Fuentes y bibliografía:

  • [1]  Herbert RD, de Noronha M, Kamper SJ. (2011) – “Stretching to prevent or reduce muscle soreness after exercise (Review)”
  • [2] Rob D Herbert, Michael Gabriel. (2012) – “Effects of stretching before and after exercising on muscle soreness and risk of injury: systematic review”
  • [3] S.-G. Ra et al. (2013) – “Combined effect of branched-chain amino acids and taurine supplementation on delayed onset muscle soreness and muscle damage in high-intensity eccentric exercise.”
  • [4] Jackman SR, Witard OC, Jeukendrup AE, Tipton KD. (2010) – “Branched-chain amino acid ingestion can ameliorate soreness from ecc2entric exercise.”
  • [5] Howatson G, Hoad M, Goodall S, Tallent J, Bell PG, French DN. (2012) – “Exercise-induced muscle damage is reduced in resistance-trained males by branched chain amino acids: a randomized, double-blind, placebo controlled study.”
  • [6] Somayeh Namdar Tajari, Mona Rezaee, Naghme Gheidi. (2010) – “Assessment of the effect of L-glutamine supplementation on DOMS”
  • [7] White JP, Wilson JM, Austin KG, Greer BK, St John N, Panton LB (2008) – “Effect of carbohydrate-protein supplement timing on acute exercise-induced muscle damage”
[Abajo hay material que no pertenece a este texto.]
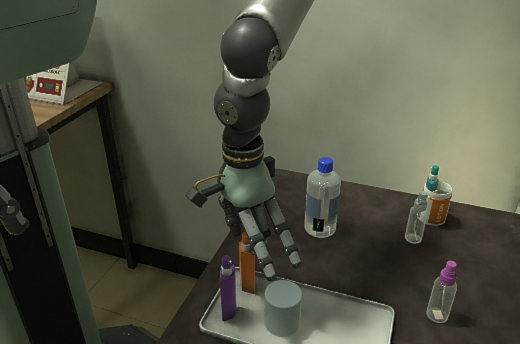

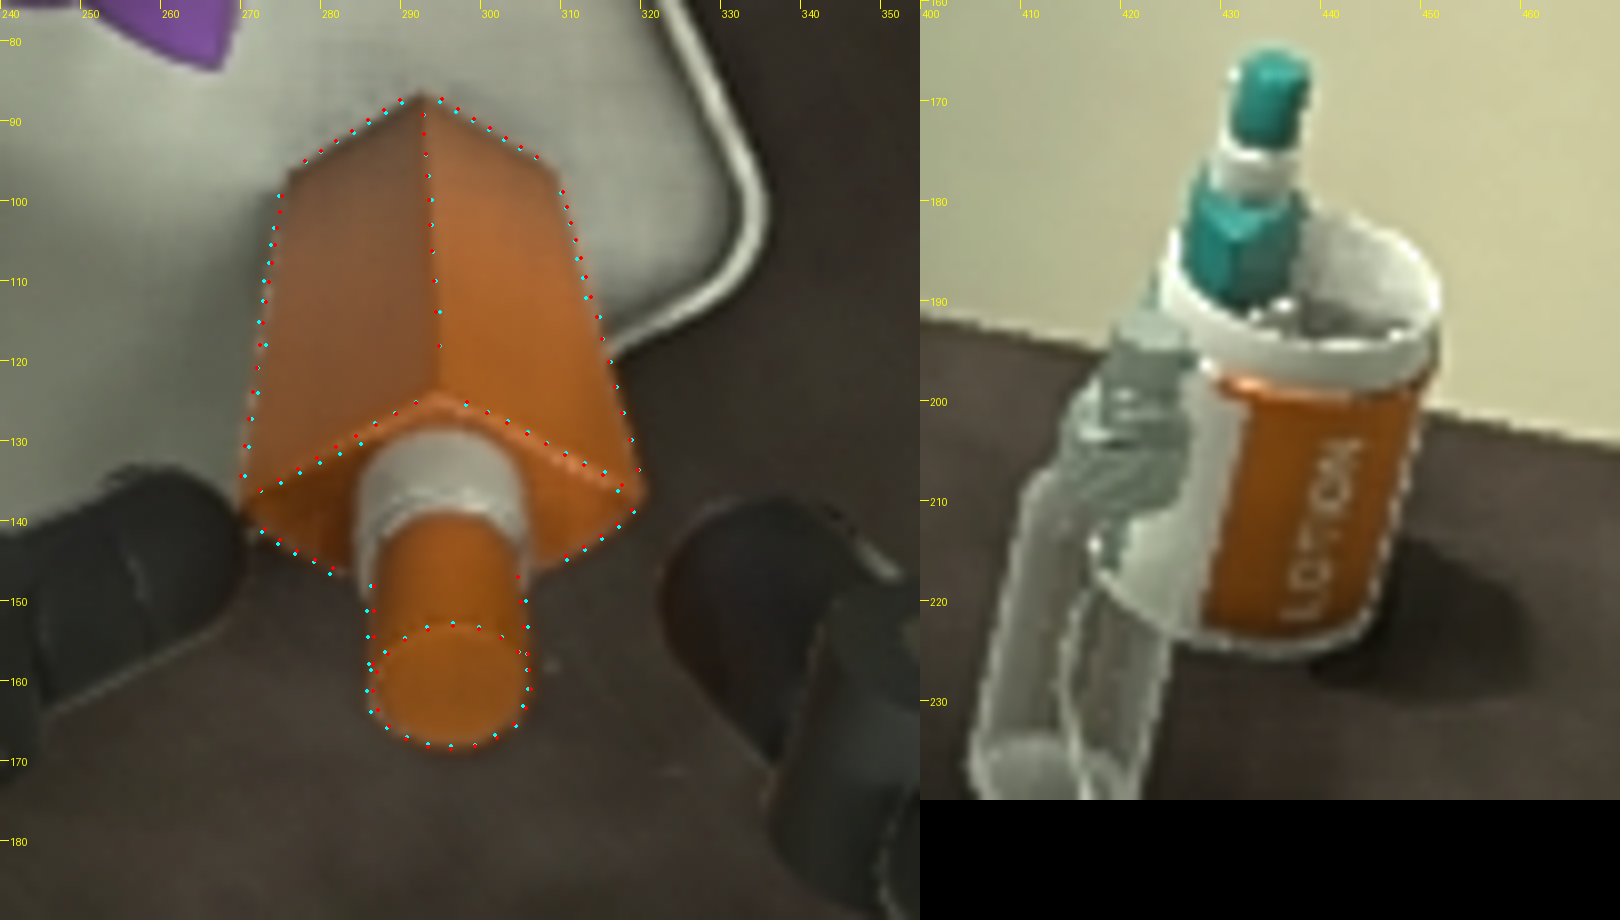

  • [8] Stephen P. Sayers, Ph.D (2007) – “Treatment of delayed-onset muscle soreness: Is  prevention the answer?”
  • [9] Olav Olsen, Mona Sjøhaug, Mireille van Beekvelt, Paul Jarle Mork (2012) – “The Effect of Warm-Up and Cool-Down Exercise on Delayed  Onset Muscle Soreness in the Quadriceps Muscle: a Randomized  Controlled Trial.”
  • [10] High DM, Howley ET, Franks BD. (1989) – “The effects of static stretching and warm-up on prevention of delayed-onset muscle soreness.”
  • [11] Connolly D. A. J., Lauzon C., Agnew J., Dunn M., Reed B. (2006) – “The effects of vitamin C supplementation on symptoms of delayed onset muscle soreness.”
  • [12] Close GL, Ashton T, Cable T, Doran D, Holloway C, McArdle F, MacLaren DP. (2006) – “Ascorbic acid supplementation does not attenuate post-exercise muscle soreness following muscle-damaging exercise but may delay the recovery process.”
  • [13] Nicole Nelson, MS, LMT  (2013)- “Delayed onset muscle soreness: Is massage effective?”
  • [14] Declan A.J. Connolly, Stephen P. Sayers, Malachy P. Mchugh (2003) – “Treatment and Prevention of Delayed Onset Muscle Soreness.”
  • [15] William Kirk Isabell, Earlene Durrant E., Myrer W., Anderson S.(1992) – “The Effects of Ice Massage, Ice Massage with Exercise, and Exercise on the Prevention and Treatment of Delayed Onset Muscle Soreness.”
  • [16] Vaile JM, Gill ND, Blazevich AJ. (2007) – “The effect of contrast water therapy on symptoms of delayed onset muscle soreness.”